Daily Development for Monday, October 18,
1999
By:
Patrick A. Randolph, Jr.
Professor of Law
UMKC School of Law
Of Counsel: Blackwell Sanders Peper Martin
Kansas City, Missouri
randolphp@umkc.edu
FRAUDULENT CONVEYANCES; REQUIREMENT OF FRAUDULENT
INTENT: In light of the fact that a defendant rarely, if ever admits to actual
intent, where statute requires a
showing of actual fraudulent intent, a court may infer such intent from the
facts.
Beal Bank, SSB v. Felix J. Pittorino, Etc.,
et al., No. 981029 (1st Cir. 1999).
Defendants, Felix Pittorino and Ralph P.
Amelia, as trustees of the Pigeon Hill Trust, guaranteed several loans, made to
Felix Pittorino, individually, which went unpaid. The bank made claims against Pittorion
individually and against the trust (through Pittorino and Amelia) as guarantor.
The court bifurcated the claim against Pittorino individually.
After judgment entered against Pittorino,
but prior to the commencement of trial against Amelia and Pittorino, Amelia
transferred the bulk of the Trust's assets to Pitt Construction and ALA Realty
Trust. Pittorino was the president, treasurer, and controlling shareholder of
Pitt Construction and Amelia was the sole trustee of ALA, while Amelia's wife
was the sole beneficiary. The trust then settled the case against it and a
judgment was entered against the trust for a little over $3 million. The
Trust's remaining assets were far below this amount.

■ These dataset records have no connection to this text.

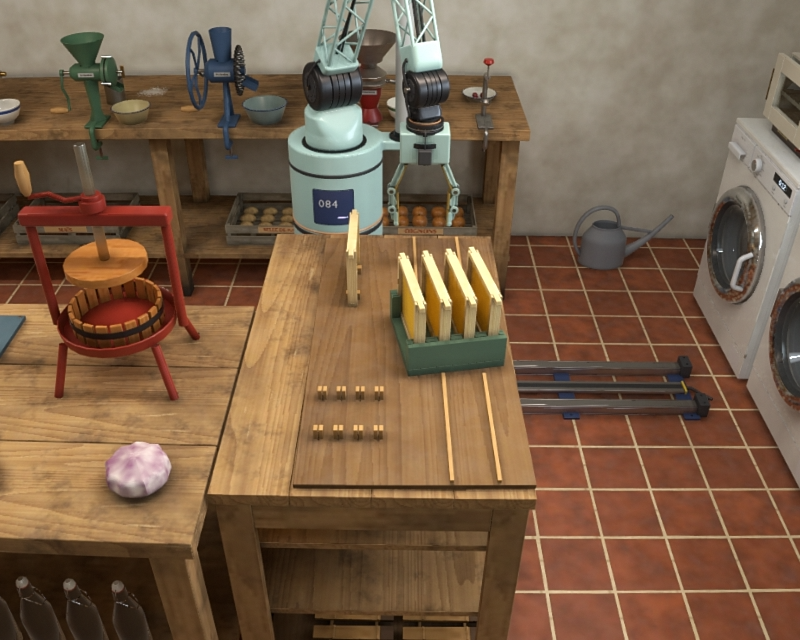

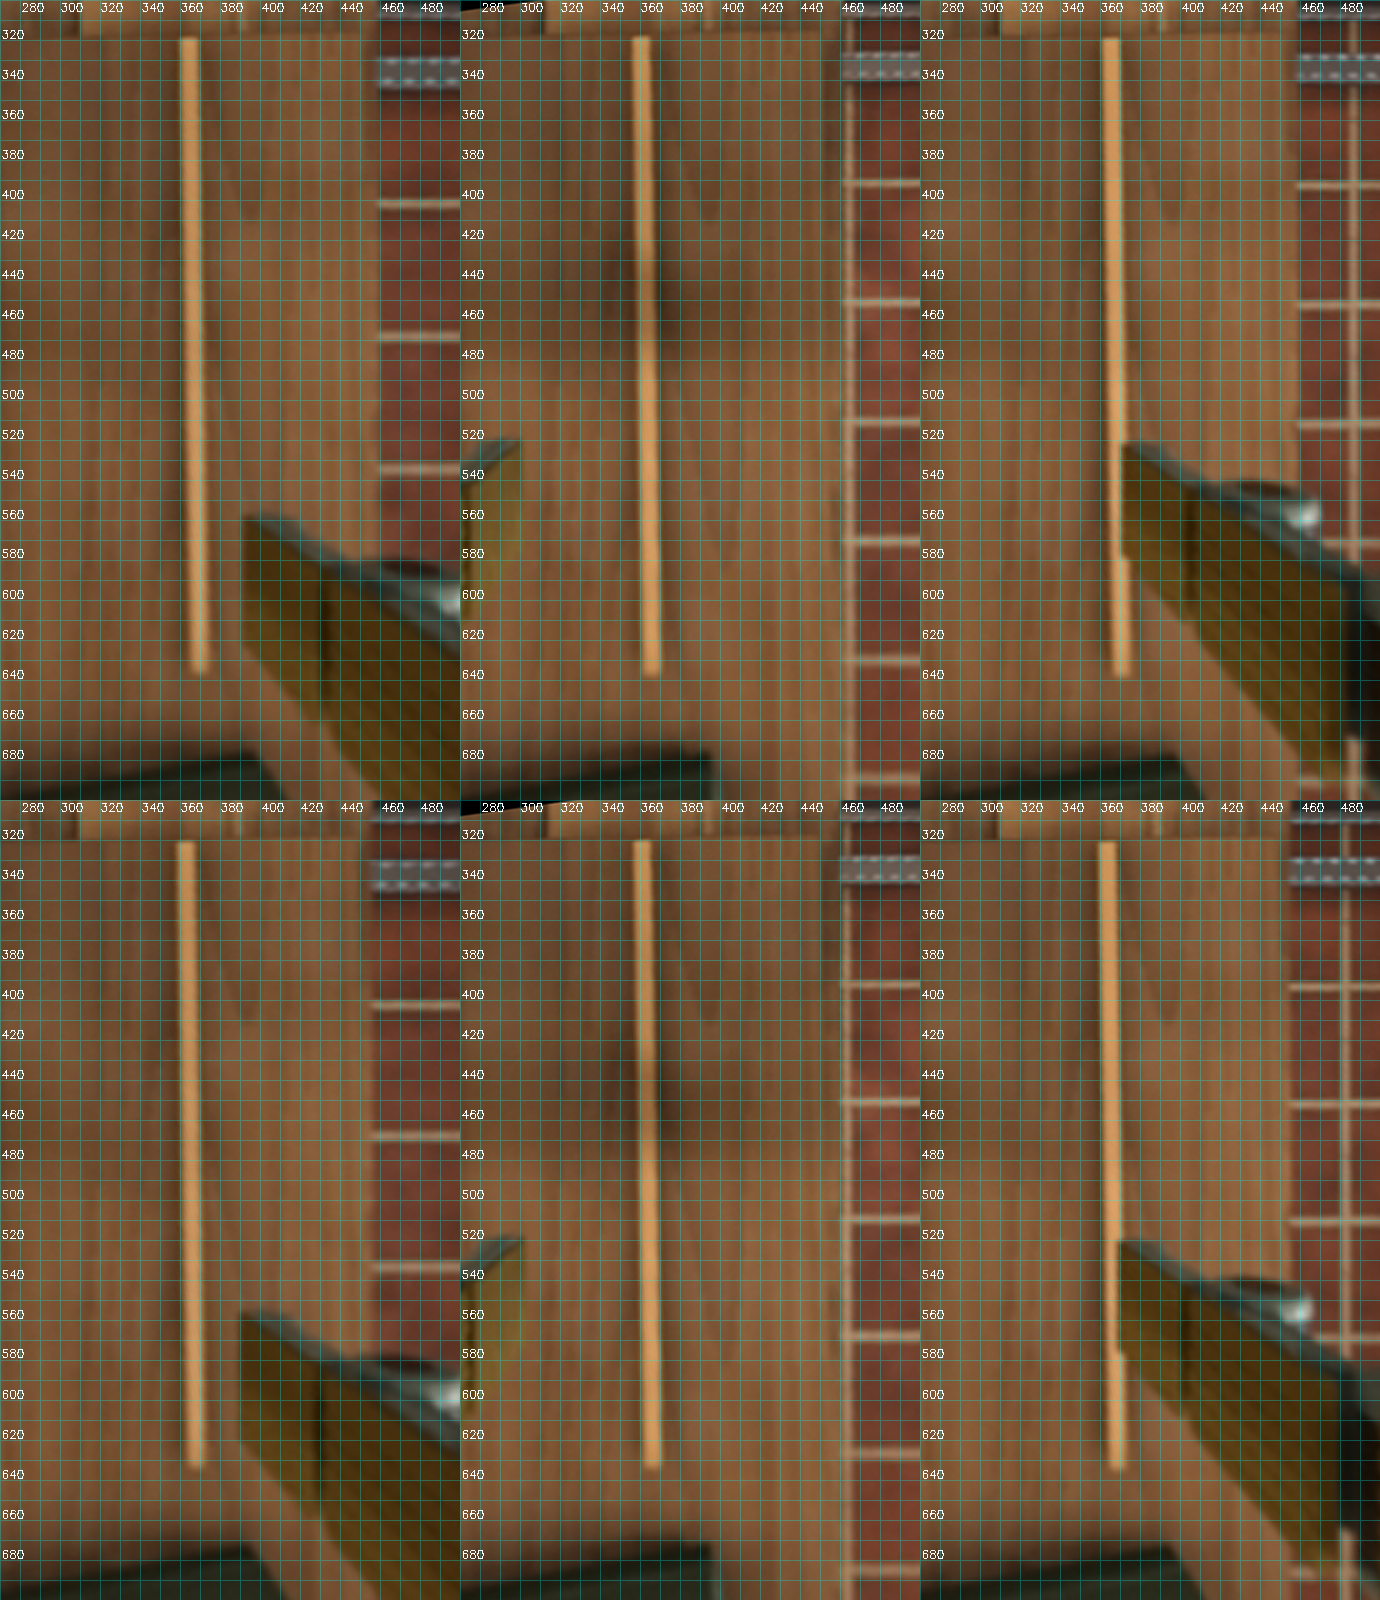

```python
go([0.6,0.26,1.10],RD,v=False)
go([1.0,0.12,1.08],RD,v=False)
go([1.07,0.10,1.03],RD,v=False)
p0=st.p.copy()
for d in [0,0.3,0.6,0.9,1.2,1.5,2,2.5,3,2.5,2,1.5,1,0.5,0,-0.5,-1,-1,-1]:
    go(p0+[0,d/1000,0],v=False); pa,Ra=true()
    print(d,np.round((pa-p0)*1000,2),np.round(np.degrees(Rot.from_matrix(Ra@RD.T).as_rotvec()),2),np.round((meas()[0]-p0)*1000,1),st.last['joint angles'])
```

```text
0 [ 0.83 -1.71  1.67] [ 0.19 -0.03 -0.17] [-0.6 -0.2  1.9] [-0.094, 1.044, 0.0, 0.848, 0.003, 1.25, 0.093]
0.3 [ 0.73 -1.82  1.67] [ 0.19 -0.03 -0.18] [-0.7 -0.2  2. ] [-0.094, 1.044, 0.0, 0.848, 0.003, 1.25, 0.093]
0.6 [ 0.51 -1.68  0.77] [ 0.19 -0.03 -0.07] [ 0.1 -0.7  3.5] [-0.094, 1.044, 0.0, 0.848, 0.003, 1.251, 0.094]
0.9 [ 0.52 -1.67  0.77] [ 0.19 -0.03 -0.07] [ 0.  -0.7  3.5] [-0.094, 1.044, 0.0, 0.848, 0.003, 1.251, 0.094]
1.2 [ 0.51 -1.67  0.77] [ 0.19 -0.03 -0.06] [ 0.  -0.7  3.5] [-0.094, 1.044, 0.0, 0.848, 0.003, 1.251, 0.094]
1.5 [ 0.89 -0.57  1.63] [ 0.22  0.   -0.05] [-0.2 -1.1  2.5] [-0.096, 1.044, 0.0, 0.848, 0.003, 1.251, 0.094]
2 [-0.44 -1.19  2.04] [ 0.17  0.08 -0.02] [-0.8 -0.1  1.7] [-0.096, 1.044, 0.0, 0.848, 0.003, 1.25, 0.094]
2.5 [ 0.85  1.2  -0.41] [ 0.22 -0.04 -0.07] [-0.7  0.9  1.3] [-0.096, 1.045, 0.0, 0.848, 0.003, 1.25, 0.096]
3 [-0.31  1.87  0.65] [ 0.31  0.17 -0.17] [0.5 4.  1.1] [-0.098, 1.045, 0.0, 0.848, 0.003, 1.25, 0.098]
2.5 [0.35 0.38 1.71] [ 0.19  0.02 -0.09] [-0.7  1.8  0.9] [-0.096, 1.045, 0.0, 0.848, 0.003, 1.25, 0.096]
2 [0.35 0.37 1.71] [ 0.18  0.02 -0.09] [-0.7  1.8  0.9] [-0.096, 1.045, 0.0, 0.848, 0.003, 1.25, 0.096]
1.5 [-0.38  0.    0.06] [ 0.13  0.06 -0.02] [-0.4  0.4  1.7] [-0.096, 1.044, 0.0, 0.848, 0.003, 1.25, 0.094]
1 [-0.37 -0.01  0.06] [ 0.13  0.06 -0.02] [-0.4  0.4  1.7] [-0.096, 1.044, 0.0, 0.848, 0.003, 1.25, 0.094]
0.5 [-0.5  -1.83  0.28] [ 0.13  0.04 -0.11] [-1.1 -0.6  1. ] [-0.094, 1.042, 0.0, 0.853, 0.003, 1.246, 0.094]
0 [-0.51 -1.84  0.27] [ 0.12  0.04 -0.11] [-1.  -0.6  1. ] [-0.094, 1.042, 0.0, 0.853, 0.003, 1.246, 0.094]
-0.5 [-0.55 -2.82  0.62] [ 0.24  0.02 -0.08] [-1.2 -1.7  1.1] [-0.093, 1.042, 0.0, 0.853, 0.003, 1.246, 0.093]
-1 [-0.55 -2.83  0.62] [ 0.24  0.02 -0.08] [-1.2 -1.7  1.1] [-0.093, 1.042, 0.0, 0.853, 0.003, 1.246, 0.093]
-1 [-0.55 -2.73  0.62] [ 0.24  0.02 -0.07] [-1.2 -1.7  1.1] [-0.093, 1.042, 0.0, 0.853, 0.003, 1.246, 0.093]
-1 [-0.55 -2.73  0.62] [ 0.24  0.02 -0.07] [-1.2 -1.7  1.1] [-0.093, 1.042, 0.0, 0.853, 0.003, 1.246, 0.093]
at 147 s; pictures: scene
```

The Bank alleged that the conveyances were
fraudulent and therefore voidable pursuant to M.G.L.c. 109A which states that a
conveyance made with actual intent to hinder, delay or defraud either present
or future creditors, is fraudulent. M.G.L.c.109A, §7.
Held: Pursuant to the Massachusetts Uniform
Fraudulent Conveyance Act, courts may infer fraudulent intent by considering
certain "badges of fraud" including (1) actual or threatened
litigation against a debtor; (2) purported transfer of all or substantially all
of a debtor's property; (3) insolvency or other unmanageable indebtedness on
the part of a debtor; (4) a special relationship between the debtor and
transferee; and, (5) retention by the debtor of the property involved in the
putative transfer. Comment 1: Note that this case was decided under the Uniform
Fraudulent Conveyance Act and not the more recent Uniform Fraudulent Transfer
Act. The court held that the Fraudulent Transfer Act, which Massachussets
adopted after the events described in this case, did not apply retroactively.

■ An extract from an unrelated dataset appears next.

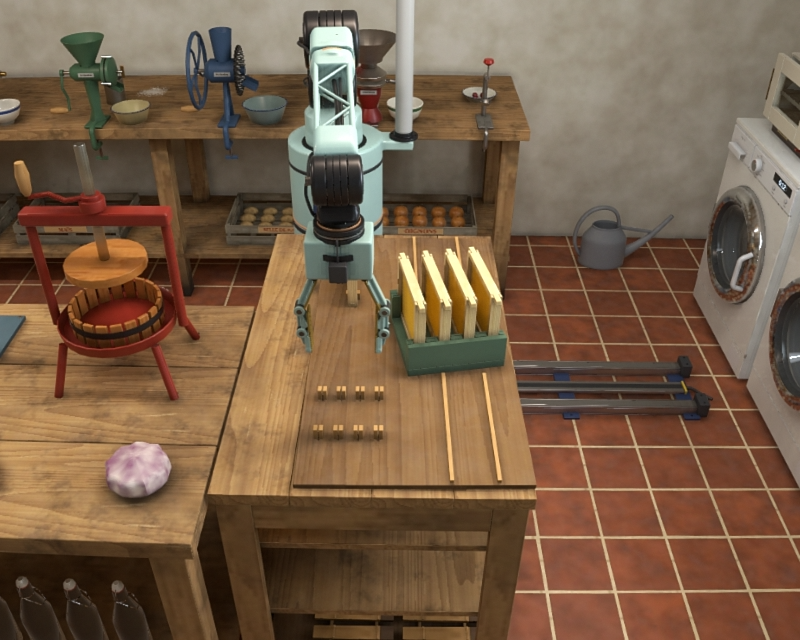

Comment 2: A major defense raised by the
trust was a form of estoppel based upon the notion that the FDIC had earlier
determined not to pursue the guarantor and, relying upon that, the parties had
reordered their assets (this does not refer to the alleged fraudulent
conveyance that is the subject of the case.) The court invoked the now classic
D'Oench doctrine to disallow the estoppel claim when it appeared that there was
nothing in the FDIC files to support the alleged representation to the defendants
that the FDIC would not pursue the guarantors.